It depends! OK, OK, don’t yawn :-) Let me explain.
Single-page vs multi-page (“regular”) websites
Most of the time, photographers need to display multiple galleries/portfolios, as well as more pages about their services, past clients, testimonials, etc. It would be really hard to compact this all into a single page.
But if your website is just a small “online business card” to give people a quick idea of your services and to ask them to contact you, then yes, by all means, go with a single-page website.
The navigation items will just be quick-jump links to scroll people to the various sections on the page. I’ve often seen single-page websites that have everything on the page except for the blog area (which just links to a separate page).
It’s basically a simple linear experience (as users scroll down), with a clear beginning, middle, and end.
It obviously all depends on the amount of content you have. But if you can “get away” with a single-page site, then that’s great. Simplicity is good.
Single-page websites are also useful if you want to branch out to other niches, and you just need to put something online to promote your new service. And it might make sense to keep it separate from your existing online presence, so you get a new domain name and start thinking about a new website.
Let’s talk sales funnels
Yes, we’re taking out the business lingo now. You are treating your photography work as a business, right?
Since your website’s goal probably is to convert visitors into clients (whether that’s wanting them to hire you or to buy your images), I’ve always recommended guiding people through your website, through your most important pages, eventually leading them to the destination (Contact page or a purchase page).
If you have a regular multi-page website, you do that by using call-to-action buttons.
With a one-page website, that all becomes easier, people simply need to scroll down to see what you have to offer, eventually reaching your contact form (which sits at the end of the page).
The sales funnel basically becomes the “scroll depth”, how much visitors scroll through your page. This is more difficult to track in Google Analytics, but you can use a plugin like this to help you out.
This should be obvious. Less content => less stuff for Google to index => less likelihood of ending up on the first page of relevant search results.

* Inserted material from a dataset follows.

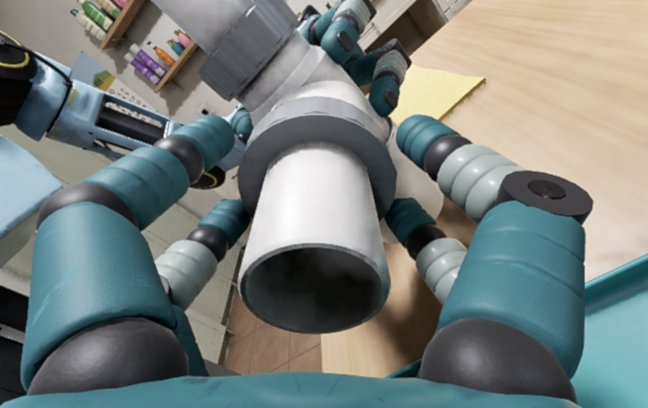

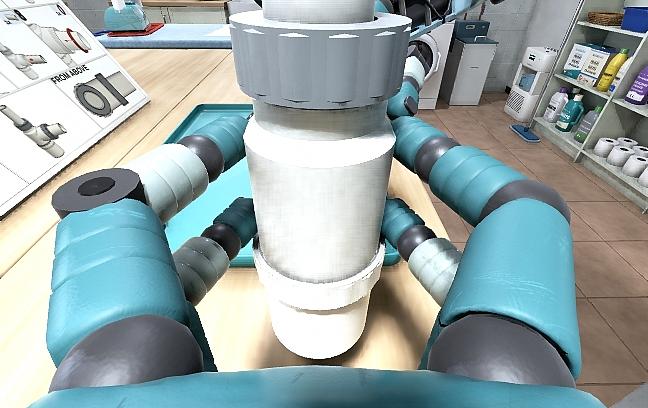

Since you only have a single page to work with, you can only optimize for one or two main keywords/phrases.
And because single-page sites are often used just for “brand awareness” and to have a verifiable online presence, it’s fine.
The majority of your business probably comes from referrals anyway – not from showing up on the first page of Google.
Single-page websites are simpler overall, but I would argue that they load slower because they usually contain a lot more content.
Whereas a regular website has a simpler homepage, which loads faster.
But if you consider the whole browsing experience (just scrolling on a single-page site vs loading separate pages on a regular site), then yes, a single-page site is much easier to use. That’s the main advantage of having a single-page website: the navigation menu contains links to the various sections on a page. When you click on a menu item, the page simply scrolls down immediately (instead of having to wait for a new page to load). So the “perceived” performance is better.
A single-page website is just a starting point
You can start out with a single-page website and then expand in the future.
For example, HeadshotSquad used to be just a simple one-page website promoting their business portrait service. As their business expanded (to cover beauty and fitness images), they simply added those to the navigation menu, linking to separate pages. But the website used to be exactly what’s now on the homepage, so you can get an idea of what can be achieved with such a site.
So there’s no reason why you can’t start off with a single-page site, and then later add separate pages (that promote new services and target different keywords/phrases).
Separate pages can also provide more info for people who want to dive deeper into your content: for example, the homepage has just a short “best-of” portfolio of images, with a button to view more, which leads to a separate gallery page. Or if you’re promoting wedding services on your already-crowded homepage, you can just link to a separate page to promote engagement shoots.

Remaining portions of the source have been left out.